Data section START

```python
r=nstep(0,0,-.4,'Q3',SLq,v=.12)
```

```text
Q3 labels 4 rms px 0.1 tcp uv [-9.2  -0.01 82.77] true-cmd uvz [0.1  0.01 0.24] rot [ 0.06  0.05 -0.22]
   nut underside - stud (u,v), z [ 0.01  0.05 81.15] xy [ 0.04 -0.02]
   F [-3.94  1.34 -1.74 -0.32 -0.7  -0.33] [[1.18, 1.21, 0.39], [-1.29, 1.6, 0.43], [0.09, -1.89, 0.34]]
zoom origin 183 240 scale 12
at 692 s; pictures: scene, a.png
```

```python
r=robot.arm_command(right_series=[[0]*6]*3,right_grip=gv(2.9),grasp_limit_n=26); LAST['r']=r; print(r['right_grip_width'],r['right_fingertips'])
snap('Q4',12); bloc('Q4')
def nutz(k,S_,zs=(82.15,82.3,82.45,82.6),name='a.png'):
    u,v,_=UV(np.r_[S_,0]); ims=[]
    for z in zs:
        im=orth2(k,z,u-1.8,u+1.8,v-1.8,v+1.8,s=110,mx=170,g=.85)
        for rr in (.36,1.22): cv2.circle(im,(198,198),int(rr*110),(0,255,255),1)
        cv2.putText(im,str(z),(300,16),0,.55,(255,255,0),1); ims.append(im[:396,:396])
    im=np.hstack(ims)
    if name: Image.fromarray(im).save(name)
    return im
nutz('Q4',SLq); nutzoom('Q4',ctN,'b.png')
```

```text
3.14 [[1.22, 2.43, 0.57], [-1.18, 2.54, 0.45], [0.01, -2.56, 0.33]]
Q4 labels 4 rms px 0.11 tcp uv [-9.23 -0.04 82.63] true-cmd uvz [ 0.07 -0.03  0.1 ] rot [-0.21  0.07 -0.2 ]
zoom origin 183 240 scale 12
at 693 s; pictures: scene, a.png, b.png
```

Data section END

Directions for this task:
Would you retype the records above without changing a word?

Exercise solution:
```python
r=nstep(0,0,-.4,'Q3',SLq,v=.12)
```

```text
Q3 labels 4 rms px 0.1 tcp uv [-9.2  -0.01 82.77] true-cmd uvz [0.1  0.01 0.24] rot [ 0.06  0.05 -0.22]
   nut underside - stud (u,v), z [ 0.01  0.05 81.15] xy [ 0.04 -0.02]
   F [-3.94  1.34 -1.74 -0.32 -0.7  -0.33] [[1.18, 1.21, 0.39], [-1.29, 1.6, 0.43], [0.09, -1.89, 0.34]]
zoom origin 183 240 scale 12
at 692 s; pictures: scene, a.png
```

```python
r=robot.arm_command(right_series=[[0]*6]*3,right_grip=gv(2.9),grasp_limit_n=26); LAST['r']=r; print(r['right_grip_width'],r['right_fingertips'])
snap('Q4',12); bloc('Q4')
def nutz(k,S_,zs=(82.15,82.3,82.45,82.6),name='a.png'):
    u,v,_=UV(np.r_[S_,0]); ims=[]
    for z in zs:
        im=orth2(k,z,u-1.8,u+1.8,v-1.8,v+1.8,s=110,mx=170,g=.85)
        for rr in (.36,1.22): cv2.circle(im,(198,198),int(rr*110),(0,255,255),1)
        cv2.putText(im,str(z),(300,16),0,.55,(255,255,0),1); ims.append(im[:396,:396])
    im=np.hstack(ims)
    if name: Image.fromarray(im).save(name)
    return im
nutz('Q4',SLq); nutzoom('Q4',ctN,'b.png')
```

```text
3.14 [[1.22, 2.43, 0.57], [-1.18, 2.54, 0.45], [0.01, -2.56, 0.33]]
Q4 labels 4 rms px 0.11 tcp uv [-9.23 -0.04 82.63] true-cmd uvz [ 0.07 -0.03  0.1 ] rot [-0.21  0.07 -0.2 ]
zoom origin 183 240 scale 12
at 693 s; pictures: scene, a.png, b.png
```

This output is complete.